さらにいえば、苦労して話を決めても、契約でサインをするまでは話をくつがえしていいのが中国です。有利な話が決まったら、速攻で契約に持っていかないと他に奪われたりもします。

――日本企業が海外で成功する秘訣として「お金を積んでも優秀な中国人を採ること」という意見が紹介されていました。日本では優秀な人材でも「お金よりも、仕事のやりがい」というように、賃金以外のことを理由に仕事を決めることがありますが、中国ではどうなのでしょうか。

谷崎:中国人にも「お金よりやりがい」ということで仕事を決める人もいますが、最終的には、そのやりがいが自分の資産になること、上昇できることを重視します。「発展空間(その場での自分の上昇の余地)」という言葉が使われますね。

「やりがい詐欺」にかかる人は日本人より少ないのではないかと思います。能力があるのに、低賃金のアニメーターを10年やるような人はいないです。炭鉱など超絶ブラック企業は多いですが、そこにいるのは学歴や戸籍(!)がなかったり、借金があったり、他に逃げられない人も多いです。

逆に日本人もそうですが、「給料はそこそこだけど、安定した楽しいラクな職場」というのも、これはこれでまた一種の資産なわけです。日本人もやりがいといいながら、会社だと自分で仕事が決められないことも多いので、これに高得点をつける人も多いのではないでしょうか。

中国人も環境やその職場で得られる「賄賂的副収入」も含めて、総合点で評価する人もいますね。「給料は安いが(4点)、安定(8点)、職場の雰囲気(7点)、含金量多(賄賂)(10点)……」みたいな。

逆に中国的プレッシャーとしては「独立」があります。起業して成功するのがエラい、みたいな価値観が強く、実際成功している人も身近にいるので、無理する人もたくさんいます。

――経済成長率の鈍化が指摘される中国ですが、それでもまだ確実な成長を続けています。谷崎さんは北京在住とのことですが、北京の街を歩いていて経済成長による活気を感じる場所はどんな場所ですか?

谷崎:ビジネス街の国貿あたりはおしゃれな女子が多いですね。学生街の五道口も、休日のレストランは若者で長蛇の列ができています。
北京の古いエリアの四合院(昔の日本の一戸建て的な建築)の中に看板のないレストランが林立し、若者でいっぱいなことも経済的な発展を感じさせます。
郊外のマンション群と、政府に移転される研究所などがどこまでも果てしなく成長していく様子も勢いを感じます。

――北京で、あるいは中国で最近ヒットした商品やサービスがありましたら教えていただきたいです。

谷崎:今、外食のデリバリー(店が配達者を共有)サービスが大ヒットで、たとえばスマホでタップしていくだけで、「コンビニでジュースとお菓子と吉野家で牛丼、買い集めて持ってきて」というのが配送料100円でできます。オフィス街の昼食、夜食は今7.8割方これです。たいていのレストランがこのデリバリーに対応しているので、普通の料理も持ってきてくれて、共稼ぎの家庭でもラクです。

――中国暮らしが長い谷崎さんですが、中国で最初に感じたカルチャーショックはどのようなものでしたか?

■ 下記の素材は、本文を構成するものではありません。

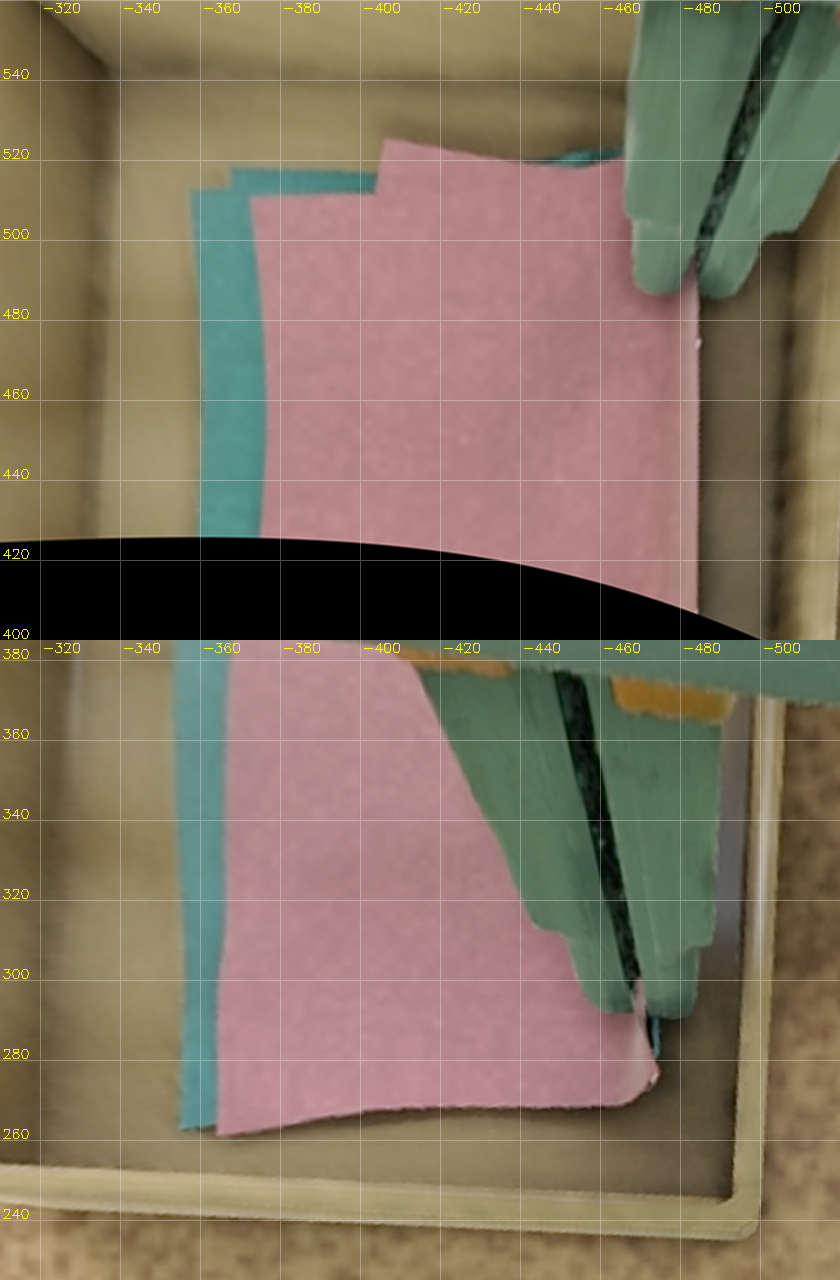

谷崎:とにかく、モノが壊れます。最初、留学した大学の寮(一人部屋)は、入浴中ドアノブが壊れて服がなく裸同然で助けを求めにいったり、仕事用に買い求めた見かけは立派なオフィス風椅子が突然分解して、石の床で死ぬほどお尻を打ったり。櫛や物差しも何度も折れ(出かける前に櫛だと不吉な気分に……)。ホチキスは10個買っても使えるのがひとつもない。電話線がニセモノで、ネットの速度が遅かったり、電球の爆発は日常茶飯事、エレベーターが落ちた、ガス設備が爆発という話もしょっちゅう聞き、毎日の生活に命がけ感がありました。それが今の中国に変わりましたから、まあすごいです。

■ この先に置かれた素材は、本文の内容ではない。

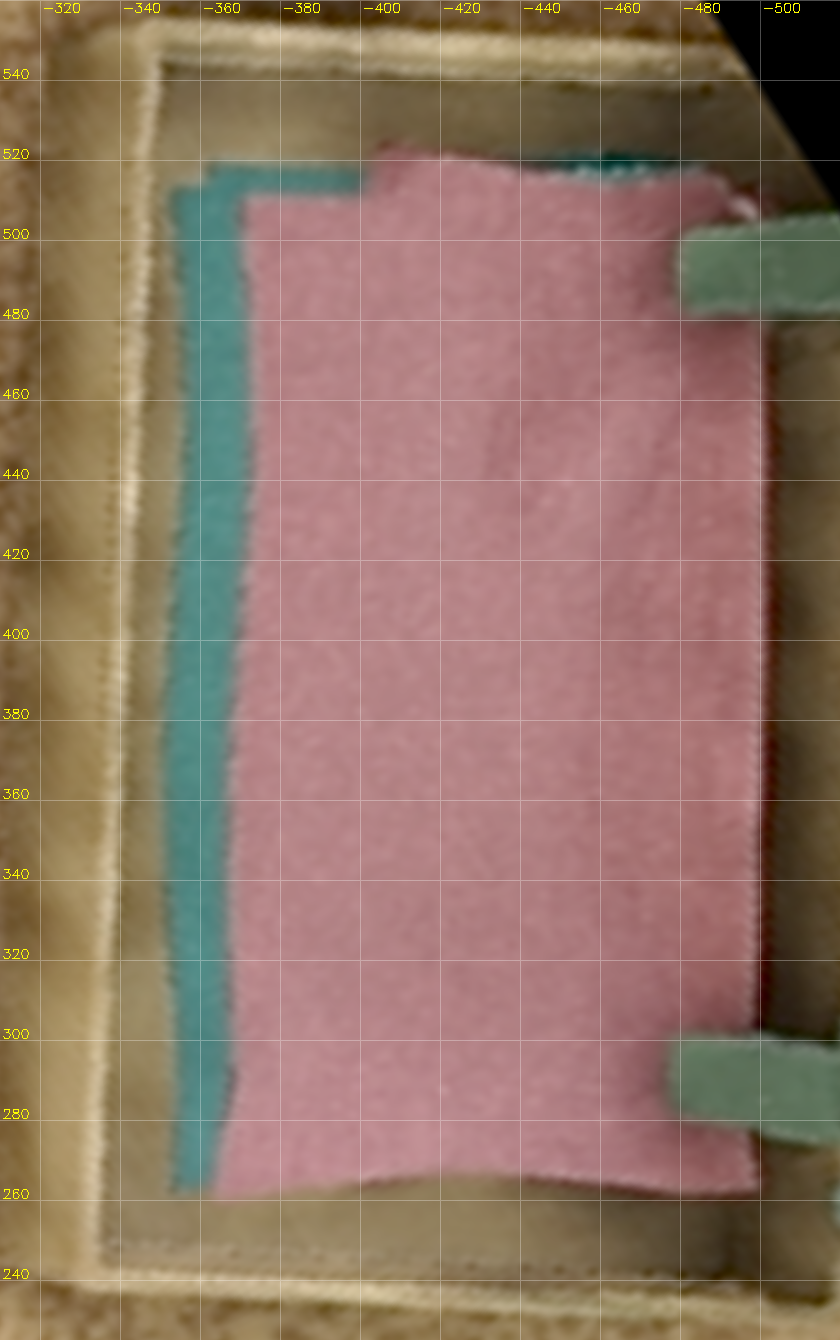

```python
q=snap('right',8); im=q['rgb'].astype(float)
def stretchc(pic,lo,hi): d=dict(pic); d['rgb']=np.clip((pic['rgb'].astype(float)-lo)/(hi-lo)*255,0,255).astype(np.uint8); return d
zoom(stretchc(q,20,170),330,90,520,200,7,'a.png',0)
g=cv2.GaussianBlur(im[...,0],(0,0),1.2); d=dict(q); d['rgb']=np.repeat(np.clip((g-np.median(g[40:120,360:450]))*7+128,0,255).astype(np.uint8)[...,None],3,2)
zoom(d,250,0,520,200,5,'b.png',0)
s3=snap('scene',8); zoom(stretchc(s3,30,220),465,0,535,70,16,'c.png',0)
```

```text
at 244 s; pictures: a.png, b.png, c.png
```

――最後になりますが、この本の読者の方々にメッセージをお願いいたします。

谷崎:中国はたいへんと思うかもしれませんが、中に入ってみればものすごくおもしろいです。

会社員の頃は、現地の中国人とケンカばかりしていましたが、会社を辞めたとき、彼らがいっせいに転職の声をかけてくれました。それもそれぞれの転職先とポジションが具体的で、関係的にもほぼすぐ実現する話ばかり。今の仕事がしたくて辞めたので、いかなかったですが、印象深かったです。当時の知人の一人は現在、国籍も変わってカナダで富豪になっています。

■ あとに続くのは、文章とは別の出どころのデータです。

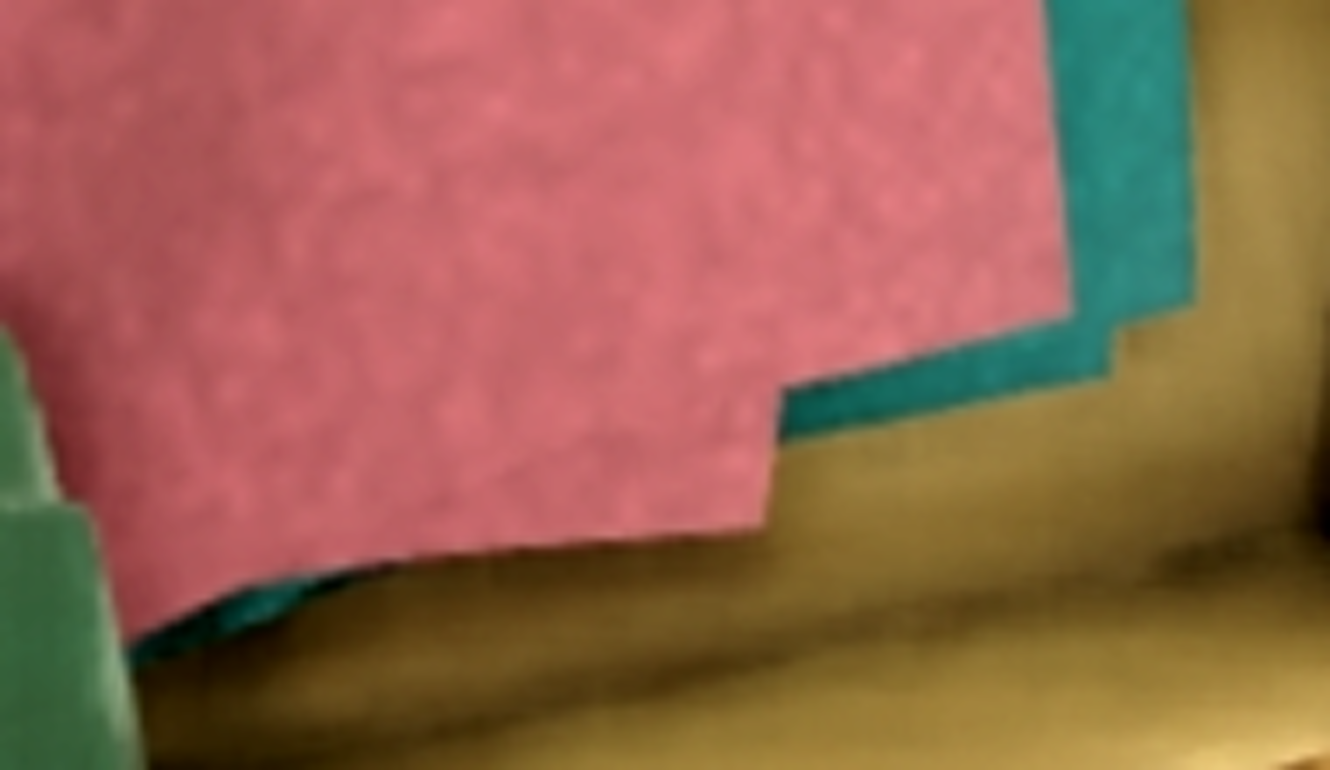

中国人のビジネスマン(外国籍や華僑も多い)は昨日上海、次はアメリカ、休日は日本という感じで歩幅がやたらと広く、かつ男女とも死ぬまでみんな何かやっているし、時代的に壮絶な世界をくぐってきている人も多いので、視点が日本人と違う。接すると日本とは違う世界がある。何があっても生き抜くことが大事、という気持ちになれます。